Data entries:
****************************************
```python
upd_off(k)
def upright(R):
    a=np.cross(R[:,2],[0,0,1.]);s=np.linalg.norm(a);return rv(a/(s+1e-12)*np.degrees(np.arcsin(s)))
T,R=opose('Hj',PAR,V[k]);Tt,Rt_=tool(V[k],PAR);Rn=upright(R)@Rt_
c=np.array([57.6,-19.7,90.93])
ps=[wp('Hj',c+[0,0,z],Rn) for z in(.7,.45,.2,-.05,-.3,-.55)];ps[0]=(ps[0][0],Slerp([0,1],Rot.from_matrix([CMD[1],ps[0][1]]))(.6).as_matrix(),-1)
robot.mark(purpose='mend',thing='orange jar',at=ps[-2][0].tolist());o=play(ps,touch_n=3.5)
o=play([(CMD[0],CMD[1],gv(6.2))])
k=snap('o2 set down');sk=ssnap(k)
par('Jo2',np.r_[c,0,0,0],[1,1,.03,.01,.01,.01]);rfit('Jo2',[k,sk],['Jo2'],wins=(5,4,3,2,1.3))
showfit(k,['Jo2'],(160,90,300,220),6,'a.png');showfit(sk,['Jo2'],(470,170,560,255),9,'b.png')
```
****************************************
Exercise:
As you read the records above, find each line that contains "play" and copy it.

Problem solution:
robot.mark(purpose='mend',thing='orange jar',at=ps[-2][0].tolist());o=play(ps,touch_n=3.5)
o=play([(CMD[0],CMD[1],gv(6.2))])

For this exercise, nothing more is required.